Showing posts with label racial passing. Show all posts
Showing posts with label racial passing. Show all posts

Monday, June 27, 2022

Ina Ray Hutton: Soulful Siren of Swing

Before Madonna and before Beyonce, there was Ina Ray Hutton! Never heard of her? Neither had I until I stumbled across her on the Internet.

Ina Ray Hutton (March 13, 1916 – February 19, 1984) was an American female band leader during the Big Band era of the 1930s and '40's.  She was also the sister of band singer June Hutton.  

Beautiful and talented, Ina Ray carried a secret to her grave.  But before we discuss that, a little biographical info from Wikipedia follows below.

Ina Ray Hutton began dancing and singing in stage revues at the age of eight and attended Hyde Park High School on the South Side of Chicago. In the 1930s she appeared on Broadway in George White's Scandals and The Ziegfeld Follies.

In 1934 she was asked by a vaudeville agent to lead an all-girl orchestra, the Melodears.  Hutton and her Melodears were one of the first all-girl bands to be filmed for Paramount shorts including Accent on Girls and Swing Hutton Swing and Hollywood feature films. 

Although the group disbanded in 1939, in 1940 Hutton led an all-male orchestra that was featured in the film Even Since Venus (1944); it was disbanded in 1946. During the 1950s, she returned to the all-girl format for variety television programs including the Ina Ray Hutton Show for a local station on the West Coast. 

Here's the secret to her story:  Her parents were identified as "negro" or "mulatto" by census takers.

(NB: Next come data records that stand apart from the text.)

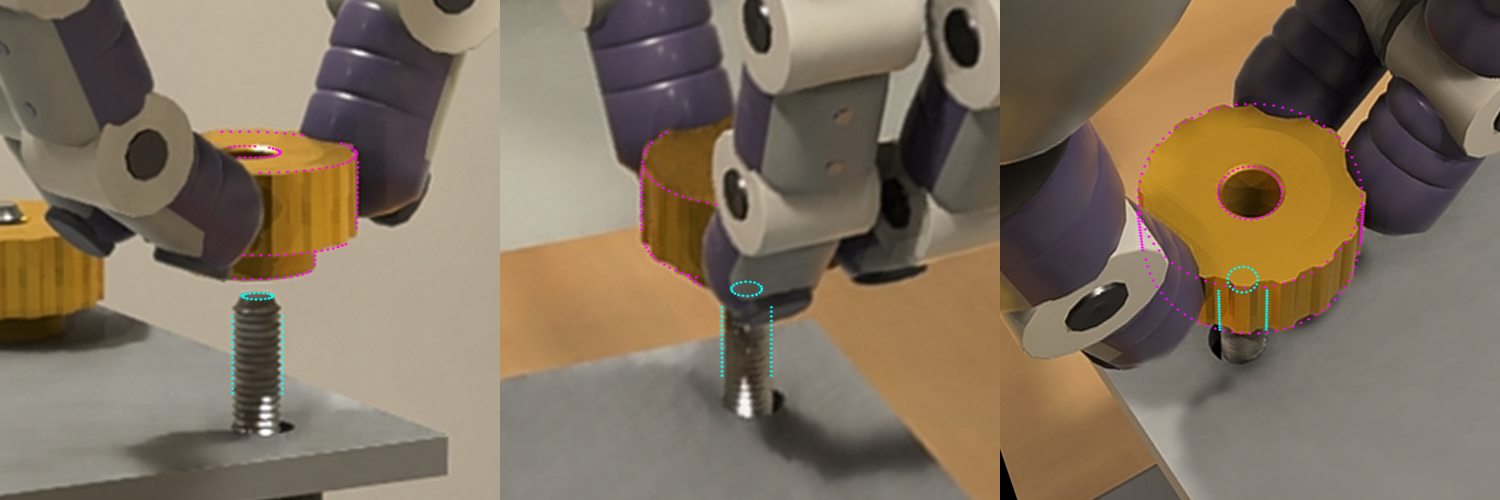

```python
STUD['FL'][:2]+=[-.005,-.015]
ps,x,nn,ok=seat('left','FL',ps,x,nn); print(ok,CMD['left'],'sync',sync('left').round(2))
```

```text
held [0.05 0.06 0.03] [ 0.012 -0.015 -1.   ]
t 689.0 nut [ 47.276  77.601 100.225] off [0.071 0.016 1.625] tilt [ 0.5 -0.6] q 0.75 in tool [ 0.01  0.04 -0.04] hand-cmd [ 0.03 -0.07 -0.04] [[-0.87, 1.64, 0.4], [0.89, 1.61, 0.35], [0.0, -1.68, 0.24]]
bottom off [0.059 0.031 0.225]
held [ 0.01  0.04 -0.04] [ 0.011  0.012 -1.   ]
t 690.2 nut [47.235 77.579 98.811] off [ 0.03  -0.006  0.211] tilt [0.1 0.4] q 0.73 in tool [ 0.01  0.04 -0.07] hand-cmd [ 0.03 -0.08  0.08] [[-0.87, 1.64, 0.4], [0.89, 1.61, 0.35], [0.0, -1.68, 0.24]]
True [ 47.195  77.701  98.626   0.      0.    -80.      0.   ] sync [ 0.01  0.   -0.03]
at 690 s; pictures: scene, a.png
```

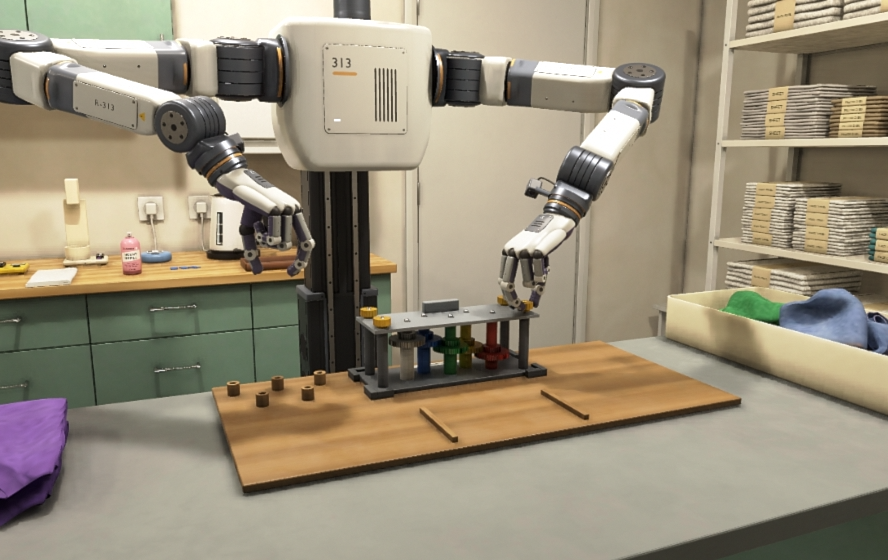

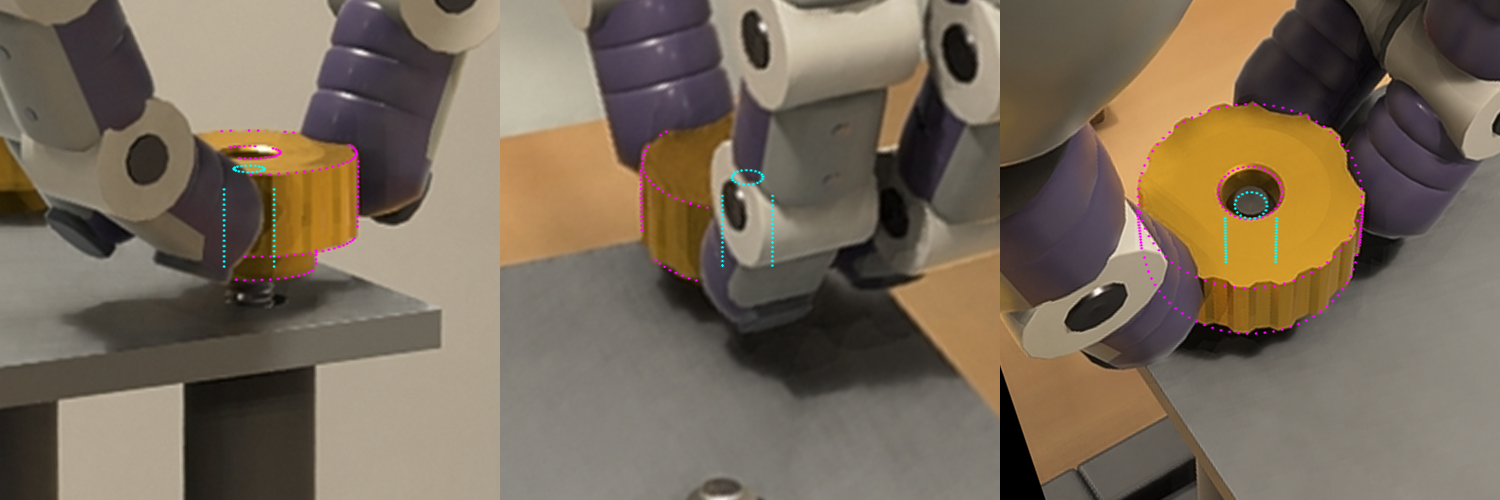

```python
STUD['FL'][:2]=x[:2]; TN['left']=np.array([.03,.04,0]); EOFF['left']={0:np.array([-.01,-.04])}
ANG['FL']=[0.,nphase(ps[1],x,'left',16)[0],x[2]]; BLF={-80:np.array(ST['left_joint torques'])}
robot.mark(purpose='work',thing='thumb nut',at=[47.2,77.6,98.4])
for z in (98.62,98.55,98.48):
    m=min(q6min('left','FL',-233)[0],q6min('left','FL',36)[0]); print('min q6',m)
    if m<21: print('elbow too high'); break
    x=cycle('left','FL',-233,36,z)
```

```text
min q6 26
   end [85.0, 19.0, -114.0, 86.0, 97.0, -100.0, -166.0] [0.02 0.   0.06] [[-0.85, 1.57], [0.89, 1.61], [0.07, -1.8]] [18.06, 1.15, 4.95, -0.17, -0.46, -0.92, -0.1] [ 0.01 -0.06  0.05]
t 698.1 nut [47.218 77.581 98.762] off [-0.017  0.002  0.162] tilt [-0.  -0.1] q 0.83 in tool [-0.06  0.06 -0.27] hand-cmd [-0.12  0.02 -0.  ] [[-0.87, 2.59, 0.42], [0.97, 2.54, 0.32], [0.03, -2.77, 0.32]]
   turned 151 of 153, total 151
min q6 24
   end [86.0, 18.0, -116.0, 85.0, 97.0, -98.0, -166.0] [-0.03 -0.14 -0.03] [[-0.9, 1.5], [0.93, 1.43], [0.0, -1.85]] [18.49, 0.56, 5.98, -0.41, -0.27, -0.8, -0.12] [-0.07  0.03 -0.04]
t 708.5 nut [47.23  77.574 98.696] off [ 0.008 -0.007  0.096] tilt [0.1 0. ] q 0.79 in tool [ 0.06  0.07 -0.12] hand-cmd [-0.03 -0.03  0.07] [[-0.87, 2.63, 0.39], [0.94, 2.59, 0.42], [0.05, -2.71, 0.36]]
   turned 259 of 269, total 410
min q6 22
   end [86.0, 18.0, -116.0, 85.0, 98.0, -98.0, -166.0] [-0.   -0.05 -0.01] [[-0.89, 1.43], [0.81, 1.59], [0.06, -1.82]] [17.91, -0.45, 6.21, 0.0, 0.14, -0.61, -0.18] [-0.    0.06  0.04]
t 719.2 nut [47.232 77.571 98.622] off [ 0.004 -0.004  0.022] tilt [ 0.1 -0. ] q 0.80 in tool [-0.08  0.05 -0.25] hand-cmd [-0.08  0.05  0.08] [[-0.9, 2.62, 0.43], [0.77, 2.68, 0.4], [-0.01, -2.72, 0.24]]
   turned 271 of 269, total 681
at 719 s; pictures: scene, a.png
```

According to Blackpast.org.:

Hutton was born Odessa Cowan at her parents' home in Chicago on March 13, 1916.  Her mother, Marvel (Williams) Cowan, was a newlywed housewife, married to Odie Cowan, a salesman.  By the time Odessa was three years old, she and her mother were living with her maternal grandmother, and her step-grandfather, a dining car waiter for a railroad.  That year, Odessa’s sister, June, was born at home.  When the census taker arrived a few months later, their father was not recorded as a resident of the family home.

Odessa and June grew up among black neighbors on Chicago’s South Side.  Their mother played piano in dance halls and hotel ballrooms.  Odessa studied dance with a prominent black teacher and choreographer, Hazel Thompson Davis.  The Cowans' hometown black newspaper, The Chicago Defender, first wrote glowingly of Odessa’s performances when she was seven.  But the next year, despite the fact that she had the same South Side address into her teens, mentions of Odessa Cowan in the Defender disappeared.  By some accounts, that was the year she was “discovered” by a white vaudeville producer.

When watching Hutton perform to the segregated audiences of the day, she's quite soulful and jazzy, almost with an attitude of I'm pulling one over on you--I'm getting away with it--and I'm laughing all the way to the bank! Good for her!  Here she is performing Truckin' and Suzy Q.  Enjoy the show!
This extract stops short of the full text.